大阪・新大阪の乗車券

新大阪駅のエクスプレス券売機で購入した新大阪から岡山へののぞみ121号の特急券です。
「乗車券・新幹線特急券」とあるように、特急券に運賃加算を行なっています。

運賃加算を行う際、乗車券の発着駅が特定都区市内・東京山手線内の適用対象である場合は新幹線の発着駅名に市内・山手線が括弧書きで追記されます。
たとえば「東京・品川→名古屋」の新幹線自由席特急券に対しては「東京・品川(都区内)→名古屋(市内)」となります。

今回の「新大阪(大阪・新大阪)」とは一見したところ、どういう意味なのか分かりづらいのですが、どういう意味なのでしょうか。
大阪市内の駅である新大阪から岡山まで乗車する場合、大阪市内の中心駅である大阪から岡山は176.5kmで、200kmを超えていません。このため特定都区市内は適用されず、原則どおり新大阪〜岡山間の営業キロに従って運賃が計算されます。
新大阪から岡山は180.3km、運賃計算時は1km未満を切り上げ181kmとなります。181kmから200kmに該当する運賃は3,260円で、券面の運賃2940円と異なっています。

これは東日本旅客鉄道株式会社 旅客営業規則第88条の規定によるもので、大阪・新大阪から姫路以西は大阪から運賃を計算するというものです。今回の場合、乗車区間が新大阪〜岡山に対して、運賃は大阪〜岡山で計算され、2940円となります。
なお同第187条(6)の規定により、発駅は「大阪・新大阪」と印字されます。


このような特例がある理由は、山陽新幹線の開業により大阪から姫路方面への在来線の長距離列車が廃止され、大阪→新大阪→姫路(以西)の乗車が必要となりました。大阪〜新大阪間の折り返しにより運賃が上昇する場合があることへの救済措置的な位置づけです。
大阪から片道200kmを超える駅については[阪]大阪市内が適用されるため、大阪と新大阪の運賃の差は発生しなくなります。この特例は大阪と新大阪に限り特定都区市内のような制度を制定したものと考えられます。

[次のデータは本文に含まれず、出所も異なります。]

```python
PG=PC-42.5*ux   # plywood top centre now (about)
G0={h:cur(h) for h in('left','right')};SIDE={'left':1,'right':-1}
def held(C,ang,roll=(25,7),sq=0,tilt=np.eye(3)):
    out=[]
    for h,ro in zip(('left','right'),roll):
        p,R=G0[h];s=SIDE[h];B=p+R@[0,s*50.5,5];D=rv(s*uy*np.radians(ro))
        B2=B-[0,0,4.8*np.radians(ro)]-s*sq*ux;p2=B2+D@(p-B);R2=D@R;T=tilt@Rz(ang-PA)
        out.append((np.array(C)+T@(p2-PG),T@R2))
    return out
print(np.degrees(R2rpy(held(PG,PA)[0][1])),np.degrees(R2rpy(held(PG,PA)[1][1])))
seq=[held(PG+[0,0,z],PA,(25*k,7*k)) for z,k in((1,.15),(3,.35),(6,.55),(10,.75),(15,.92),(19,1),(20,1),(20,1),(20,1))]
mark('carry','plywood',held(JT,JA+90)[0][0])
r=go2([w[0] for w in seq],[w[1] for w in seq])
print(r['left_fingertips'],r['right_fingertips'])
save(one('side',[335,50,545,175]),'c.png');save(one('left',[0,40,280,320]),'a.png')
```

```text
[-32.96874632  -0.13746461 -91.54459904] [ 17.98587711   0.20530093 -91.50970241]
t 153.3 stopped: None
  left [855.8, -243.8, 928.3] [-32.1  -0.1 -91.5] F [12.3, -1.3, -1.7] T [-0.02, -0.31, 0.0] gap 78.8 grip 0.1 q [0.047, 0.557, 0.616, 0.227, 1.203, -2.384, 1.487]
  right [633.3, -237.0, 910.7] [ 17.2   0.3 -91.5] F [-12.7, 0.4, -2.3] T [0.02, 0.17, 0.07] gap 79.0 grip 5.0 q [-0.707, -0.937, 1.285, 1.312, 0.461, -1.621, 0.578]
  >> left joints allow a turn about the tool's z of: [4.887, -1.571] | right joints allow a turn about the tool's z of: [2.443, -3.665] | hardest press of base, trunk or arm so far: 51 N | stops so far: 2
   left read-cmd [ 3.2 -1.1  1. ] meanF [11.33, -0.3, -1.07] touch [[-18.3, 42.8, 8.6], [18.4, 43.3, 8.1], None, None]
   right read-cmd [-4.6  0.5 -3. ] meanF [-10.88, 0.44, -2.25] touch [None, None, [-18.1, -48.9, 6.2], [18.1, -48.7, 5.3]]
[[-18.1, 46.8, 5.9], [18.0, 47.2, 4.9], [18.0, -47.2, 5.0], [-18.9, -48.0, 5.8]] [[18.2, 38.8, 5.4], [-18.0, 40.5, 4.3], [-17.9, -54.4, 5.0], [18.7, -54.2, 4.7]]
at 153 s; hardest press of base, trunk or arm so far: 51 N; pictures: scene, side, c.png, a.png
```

なお運賃計算に関する特例ですので、特急券への運賃加算に限らず、乗車券単独購入の場合にも適用されます。

新大阪駅又は大阪駅発又は着となる片道普通旅客運賃の計算方)
第88条 新大阪駅又は大阪駅と姫路駅以遠(英賀保京口又は播磨高岡方面)の各駅との相互間の片道普通旅客運賃は、姫路駅を経由する場合に限り、大阪駅を起点又は終点とした営業キロ又は運賃計算キロによつて計算する。

(乗車券類の駅名等の表示方)
第187条 乗車券類の駅名及び旅客運賃・料金の表示方は、次のとおりとする。
(6)第88条の規定により旅客運賃を計算する場合の乗車券の駅名の表示方は、「新大阪・大阪から」、「大阪・新大阪ゆき」の例により表示する。